Emulation for Development

The most common approach is to use QEMU with kqemu acceleration. See Quick Start for the basics. But we will use a different .img, one with a few extra utility programs. See OS images. Including the latest stable build.

Instead of qemu, you can run VMware, and there are addition options on a Mac.

Emulating the XO/Help and tips may help. Please report your experiences in User Feedback on Images. There is a Virtualization Common Room.

There are limitations with XO disk images.

Development using QEMU

If you wish to develop software on an emulated image, you will usually want a connection between your host and the laptop image.

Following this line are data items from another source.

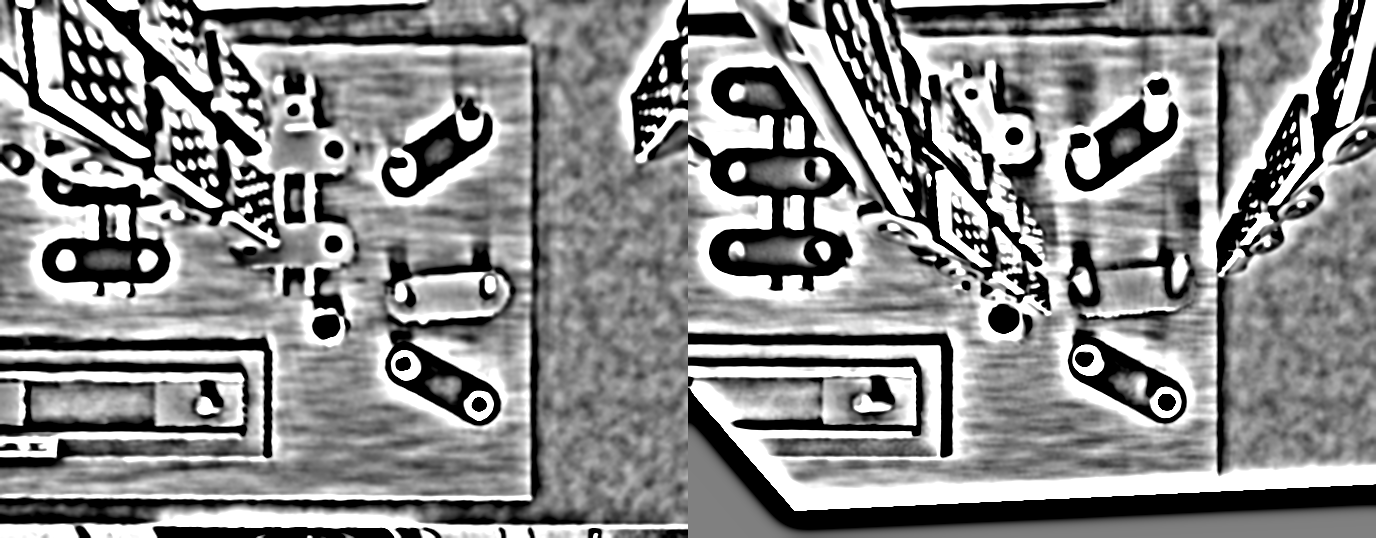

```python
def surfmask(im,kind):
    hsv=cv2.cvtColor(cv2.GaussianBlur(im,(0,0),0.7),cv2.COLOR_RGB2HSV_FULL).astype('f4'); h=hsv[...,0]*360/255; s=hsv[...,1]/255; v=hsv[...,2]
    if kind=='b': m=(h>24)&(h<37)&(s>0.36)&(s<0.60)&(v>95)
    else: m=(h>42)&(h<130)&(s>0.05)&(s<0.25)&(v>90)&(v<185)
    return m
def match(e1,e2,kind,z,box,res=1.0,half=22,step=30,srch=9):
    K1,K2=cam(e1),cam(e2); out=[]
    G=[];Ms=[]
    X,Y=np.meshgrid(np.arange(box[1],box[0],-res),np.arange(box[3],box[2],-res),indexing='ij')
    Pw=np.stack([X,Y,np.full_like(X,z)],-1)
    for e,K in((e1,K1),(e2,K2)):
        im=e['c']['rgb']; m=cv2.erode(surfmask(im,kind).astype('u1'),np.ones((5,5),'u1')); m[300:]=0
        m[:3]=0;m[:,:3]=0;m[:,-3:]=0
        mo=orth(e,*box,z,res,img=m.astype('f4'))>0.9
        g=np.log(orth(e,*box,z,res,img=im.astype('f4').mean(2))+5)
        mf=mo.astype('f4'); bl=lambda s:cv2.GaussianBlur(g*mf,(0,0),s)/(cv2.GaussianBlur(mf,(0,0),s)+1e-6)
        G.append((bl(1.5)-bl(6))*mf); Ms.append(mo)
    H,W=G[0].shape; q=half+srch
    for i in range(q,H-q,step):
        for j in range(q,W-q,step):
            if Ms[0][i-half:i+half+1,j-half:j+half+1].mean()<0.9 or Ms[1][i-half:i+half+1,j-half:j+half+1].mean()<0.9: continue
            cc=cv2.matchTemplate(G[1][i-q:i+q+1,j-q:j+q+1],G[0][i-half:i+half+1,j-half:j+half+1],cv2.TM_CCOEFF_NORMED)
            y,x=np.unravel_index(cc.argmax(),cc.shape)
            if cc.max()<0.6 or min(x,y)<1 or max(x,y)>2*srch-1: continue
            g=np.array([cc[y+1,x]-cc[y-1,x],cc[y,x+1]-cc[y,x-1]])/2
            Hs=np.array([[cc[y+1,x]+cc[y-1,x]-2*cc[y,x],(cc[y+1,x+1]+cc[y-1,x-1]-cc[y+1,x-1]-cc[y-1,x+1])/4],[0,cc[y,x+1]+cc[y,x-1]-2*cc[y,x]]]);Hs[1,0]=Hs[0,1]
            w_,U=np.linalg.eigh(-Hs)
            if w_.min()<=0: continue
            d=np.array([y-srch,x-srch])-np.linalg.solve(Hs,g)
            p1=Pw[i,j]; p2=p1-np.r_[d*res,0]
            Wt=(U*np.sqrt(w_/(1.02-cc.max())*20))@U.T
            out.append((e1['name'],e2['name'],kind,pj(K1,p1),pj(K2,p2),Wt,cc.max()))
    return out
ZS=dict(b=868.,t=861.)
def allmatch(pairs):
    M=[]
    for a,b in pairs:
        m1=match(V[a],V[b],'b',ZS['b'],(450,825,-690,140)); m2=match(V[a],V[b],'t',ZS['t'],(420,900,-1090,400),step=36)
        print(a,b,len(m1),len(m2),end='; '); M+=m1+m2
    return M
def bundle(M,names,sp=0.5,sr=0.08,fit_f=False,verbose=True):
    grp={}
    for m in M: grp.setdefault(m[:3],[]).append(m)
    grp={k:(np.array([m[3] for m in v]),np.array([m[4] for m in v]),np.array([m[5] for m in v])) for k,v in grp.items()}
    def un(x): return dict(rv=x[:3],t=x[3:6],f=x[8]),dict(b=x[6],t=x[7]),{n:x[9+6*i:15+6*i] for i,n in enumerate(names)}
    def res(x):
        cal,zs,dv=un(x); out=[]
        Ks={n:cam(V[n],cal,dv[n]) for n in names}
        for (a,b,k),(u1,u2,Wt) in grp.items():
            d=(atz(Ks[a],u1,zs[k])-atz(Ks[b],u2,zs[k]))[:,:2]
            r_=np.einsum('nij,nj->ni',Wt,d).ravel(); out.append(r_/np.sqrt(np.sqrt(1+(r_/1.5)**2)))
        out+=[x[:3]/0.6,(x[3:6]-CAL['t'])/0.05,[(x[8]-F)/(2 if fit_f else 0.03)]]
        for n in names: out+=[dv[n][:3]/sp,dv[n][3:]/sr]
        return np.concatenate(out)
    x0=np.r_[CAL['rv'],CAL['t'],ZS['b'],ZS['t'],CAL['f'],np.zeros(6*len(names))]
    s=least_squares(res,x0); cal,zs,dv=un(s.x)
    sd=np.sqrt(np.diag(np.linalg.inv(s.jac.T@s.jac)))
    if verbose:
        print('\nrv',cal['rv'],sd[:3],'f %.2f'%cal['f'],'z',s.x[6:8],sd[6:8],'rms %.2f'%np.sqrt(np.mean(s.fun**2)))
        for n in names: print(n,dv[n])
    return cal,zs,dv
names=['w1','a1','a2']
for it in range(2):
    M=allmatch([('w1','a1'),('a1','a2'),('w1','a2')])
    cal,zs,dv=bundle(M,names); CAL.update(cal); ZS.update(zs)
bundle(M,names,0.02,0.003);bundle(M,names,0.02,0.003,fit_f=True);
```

You need a "*-devel*.img" image, rather than a standard (non-devel) one. The -devel image has extra software like sshd and wget.

Get network working on the laptop. See Using QEMU for Troubleshooting#Network. A simple echo ifup eth0 >> /etc/rc.local , run as root on the laptop, should do it. You should now be able to surf with the laptop's web activity. Under QEMU the Laptop image can see the host as IP address 10.0.2.2 .

Next, you have several alternatives:

  • SSH using qemu -redir tcp:2222::22. (a good first approach)
    1. First-time setup
      1. Get the image's network working.
      2. Change the image's root password.
        Log into the image as root (no password needed yet!), type passwd , and then give it one. Complaints about "BAD" passwords won't stop things from working.
        Logging in as root is easy in qemu - you have a console window. Elsewhere...(? someone else will need to fill this in)
    2. Whenever you run qemu, add the argument -redir tcp:2222::22
    3. You can now log into the laptop image, from your real machine, using ssh. And you can use scp, etc.
ssh -p 2222 root@localhost     # simple
ssh -o NoHostAuthenticationForLocalhost=yes -p 2222 root@localhost  #avoids annoying warning
  • SSH using a key. (if ssh passwords get annoying, you can try this)
    If you create an SSH server on your host and install a key on your Laptop image that has logon rights for that server, you can ssh from the OLPC to your host. This avoids password typing.
    Adding platform-specific instructions might be useful? MitchellNCharity 15:59, 21 May 2007 (EDT)
  • Using a web server. (if you don't want to deal with ssh, and have a webserver)
    If you have a web server, you might simply download stuff onto the laptop using the laptops's web browser.